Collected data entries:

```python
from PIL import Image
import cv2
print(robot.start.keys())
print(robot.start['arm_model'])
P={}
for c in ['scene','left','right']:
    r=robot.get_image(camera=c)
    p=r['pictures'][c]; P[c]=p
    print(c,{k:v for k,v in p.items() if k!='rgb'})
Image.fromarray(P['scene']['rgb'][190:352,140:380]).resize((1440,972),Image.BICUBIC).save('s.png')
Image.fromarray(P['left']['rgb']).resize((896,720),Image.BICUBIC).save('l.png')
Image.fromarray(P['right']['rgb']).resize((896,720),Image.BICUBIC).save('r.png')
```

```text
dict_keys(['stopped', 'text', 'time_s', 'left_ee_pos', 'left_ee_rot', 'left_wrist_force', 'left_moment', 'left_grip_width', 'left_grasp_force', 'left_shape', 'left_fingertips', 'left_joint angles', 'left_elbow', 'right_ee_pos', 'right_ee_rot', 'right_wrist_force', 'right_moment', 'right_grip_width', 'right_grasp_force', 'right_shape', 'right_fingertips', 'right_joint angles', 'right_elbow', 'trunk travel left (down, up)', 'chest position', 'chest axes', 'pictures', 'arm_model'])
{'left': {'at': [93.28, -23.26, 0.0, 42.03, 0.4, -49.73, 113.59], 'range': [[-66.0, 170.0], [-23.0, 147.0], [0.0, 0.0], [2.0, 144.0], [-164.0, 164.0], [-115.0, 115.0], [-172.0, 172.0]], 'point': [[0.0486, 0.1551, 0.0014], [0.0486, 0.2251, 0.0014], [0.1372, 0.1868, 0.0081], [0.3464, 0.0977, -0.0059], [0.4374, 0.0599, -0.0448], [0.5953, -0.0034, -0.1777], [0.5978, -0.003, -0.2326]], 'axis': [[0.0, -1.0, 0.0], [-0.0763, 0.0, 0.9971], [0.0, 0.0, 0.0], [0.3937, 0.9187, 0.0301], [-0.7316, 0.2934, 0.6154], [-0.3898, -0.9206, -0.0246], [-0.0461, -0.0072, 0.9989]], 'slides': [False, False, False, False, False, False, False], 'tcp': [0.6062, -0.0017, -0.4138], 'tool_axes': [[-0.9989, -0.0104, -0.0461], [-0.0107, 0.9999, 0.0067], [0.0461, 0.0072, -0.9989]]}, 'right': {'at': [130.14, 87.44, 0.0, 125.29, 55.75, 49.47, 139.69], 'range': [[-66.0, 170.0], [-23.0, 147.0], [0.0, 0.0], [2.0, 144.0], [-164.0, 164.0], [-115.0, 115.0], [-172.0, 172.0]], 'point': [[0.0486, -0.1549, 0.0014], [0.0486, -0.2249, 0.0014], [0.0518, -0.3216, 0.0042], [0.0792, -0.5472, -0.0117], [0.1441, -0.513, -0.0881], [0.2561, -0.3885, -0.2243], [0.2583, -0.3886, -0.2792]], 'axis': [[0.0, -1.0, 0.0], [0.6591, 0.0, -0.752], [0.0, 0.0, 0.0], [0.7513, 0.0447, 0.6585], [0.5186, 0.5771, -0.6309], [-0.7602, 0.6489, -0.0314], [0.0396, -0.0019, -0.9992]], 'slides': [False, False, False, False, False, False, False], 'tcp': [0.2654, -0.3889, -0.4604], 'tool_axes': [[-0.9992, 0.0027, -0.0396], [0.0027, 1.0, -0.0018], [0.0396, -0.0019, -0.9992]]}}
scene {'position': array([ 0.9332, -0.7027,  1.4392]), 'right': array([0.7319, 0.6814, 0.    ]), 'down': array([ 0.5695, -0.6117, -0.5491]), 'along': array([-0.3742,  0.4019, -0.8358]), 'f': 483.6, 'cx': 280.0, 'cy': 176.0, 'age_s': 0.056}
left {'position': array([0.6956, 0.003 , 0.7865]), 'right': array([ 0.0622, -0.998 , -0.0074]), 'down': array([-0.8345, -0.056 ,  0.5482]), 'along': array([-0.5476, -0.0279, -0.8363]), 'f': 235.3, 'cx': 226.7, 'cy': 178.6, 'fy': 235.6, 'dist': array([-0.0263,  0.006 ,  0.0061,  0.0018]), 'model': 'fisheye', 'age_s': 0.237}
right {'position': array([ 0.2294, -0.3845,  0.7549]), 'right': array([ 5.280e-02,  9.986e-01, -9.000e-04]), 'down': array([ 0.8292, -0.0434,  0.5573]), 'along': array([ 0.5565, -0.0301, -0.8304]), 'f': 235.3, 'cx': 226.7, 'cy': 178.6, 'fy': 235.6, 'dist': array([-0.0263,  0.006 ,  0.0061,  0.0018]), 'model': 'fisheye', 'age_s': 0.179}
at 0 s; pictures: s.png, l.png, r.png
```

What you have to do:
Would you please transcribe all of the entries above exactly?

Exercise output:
```python
from PIL import Image
import cv2
print(robot.start.keys())
print(robot.start['arm_model'])
P={}
for c in ['scene','left','right']:
    r=robot.get_image(camera=c)
    p=r['pictures'][c]; P[c]=p
    print(c,{k:v for k,v in p.items() if k!='rgb'})
Image.fromarray(P['scene']['rgb'][190:352,140:380]).resize((1440,972),Image.BICUBIC).save('s.png')
Image.fromarray(P['left']['rgb']).resize((896,720),Image.BICUBIC).save('l.png')
Image.fromarray(P['right']['rgb']).resize((896,720),Image.BICUBIC).save('r.png')
```

```text
dict_keys(['stopped', 'text', 'time_s', 'left_ee_pos', 'left_ee_rot', 'left_wrist_force', 'left_moment', 'left_grip_width', 'left_grasp_force', 'left_shape', 'left_fingertips', 'left_joint angles', 'left_elbow', 'right_ee_pos', 'right_ee_rot', 'right_wrist_force', 'right_moment', 'right_grip_width', 'right_grasp_force', 'right_shape', 'right_fingertips', 'right_joint angles', 'right_elbow', 'trunk travel left (down, up)', 'chest position', 'chest axes', 'pictures', 'arm_model'])
{'left': {'at': [93.28, -23.26, 0.0, 42.03, 0.4, -49.73, 113.59], 'range': [[-66.0, 170.0], [-23.0, 147.0], [0.0, 0.0], [2.0, 144.0], [-164.0, 164.0], [-115.0, 115.0], [-172.0, 172.0]], 'point': [[0.0486, 0.1551, 0.0014], [0.0486, 0.2251, 0.0014], [0.1372, 0.1868, 0.0081], [0.3464, 0.0977, -0.0059], [0.4374, 0.0599, -0.0448], [0.5953, -0.0034, -0.1777], [0.5978, -0.003, -0.2326]], 'axis': [[0.0, -1.0, 0.0], [-0.0763, 0.0, 0.9971], [0.0, 0.0, 0.0], [0.3937, 0.9187, 0.0301], [-0.7316, 0.2934, 0.6154], [-0.3898, -0.9206, -0.0246], [-0.0461, -0.0072, 0.9989]], 'slides': [False, False, False, False, False, False, False], 'tcp': [0.6062, -0.0017, -0.4138], 'tool_axes': [[-0.9989, -0.0104, -0.0461], [-0.0107, 0.9999, 0.0067], [0.0461, 0.0072, -0.9989]]}, 'right': {'at': [130.14, 87.44, 0.0, 125.29, 55.75, 49.47, 139.69], 'range': [[-66.0, 170.0], [-23.0, 147.0], [0.0, 0.0], [2.0, 144.0], [-164.0, 164.0], [-115.0, 115.0], [-172.0, 172.0]], 'point': [[0.0486, -0.1549, 0.0014], [0.0486, -0.2249, 0.0014], [0.0518, -0.3216, 0.0042], [0.0792, -0.5472, -0.0117], [0.1441, -0.513, -0.0881], [0.2561, -0.3885, -0.2243], [0.2583, -0.3886, -0.2792]], 'axis': [[0.0, -1.0, 0.0], [0.6591, 0.0, -0.752], [0.0, 0.0, 0.0], [0.7513, 0.0447, 0.6585], [0.5186, 0.5771, -0.6309], [-0.7602, 0.6489, -0.0314], [0.0396, -0.0019, -0.9992]], 'slides': [False, False, False, False, False, False, False], 'tcp': [0.2654, -0.3889, -0.4604], 'tool_axes': [[-0.9992, 0.0027, -0.0396], [0.0027, 1.0, -0.0018], [0.0396, -0.0019, -0.9992]]}}
scene {'position': array([ 0.9332, -0.7027,  1.4392]), 'right': array([0.7319, 0.6814, 0.    ]), 'down': array([ 0.5695, -0.6117, -0.5491]), 'along': array([-0.3742,  0.4019, -0.8358]), 'f': 483.6, 'cx': 280.0, 'cy': 176.0, 'age_s': 0.056}
left {'position': array([0.6956, 0.003 , 0.7865]), 'right': array([ 0.0622, -0.998 , -0.0074]), 'down': array([-0.8345, -0.056 ,  0.5482]), 'along': array([-0.5476, -0.0279, -0.8363]), 'f': 235.3, 'cx': 226.7, 'cy': 178.6, 'fy': 235.6, 'dist': array([-0.0263,  0.006 ,  0.0061,  0.0018]), 'model': 'fisheye', 'age_s': 0.237}
right {'position': array([ 0.2294, -0.3845,  0.7549]), 'right': array([ 5.280e-02,  9.986e-01, -9.000e-04]), 'down': array([ 0.8292, -0.0434,  0.5573]), 'along': array([ 0.5565, -0.0301, -0.8304]), 'f': 235.3, 'cx': 226.7, 'cy': 178.6, 'fy': 235.6, 'dist': array([-0.0263,  0.006 ,  0.0061,  0.0018]), 'model': 'fisheye', 'age_s': 0.179}
at 0 s; pictures: s.png, l.png, r.png
```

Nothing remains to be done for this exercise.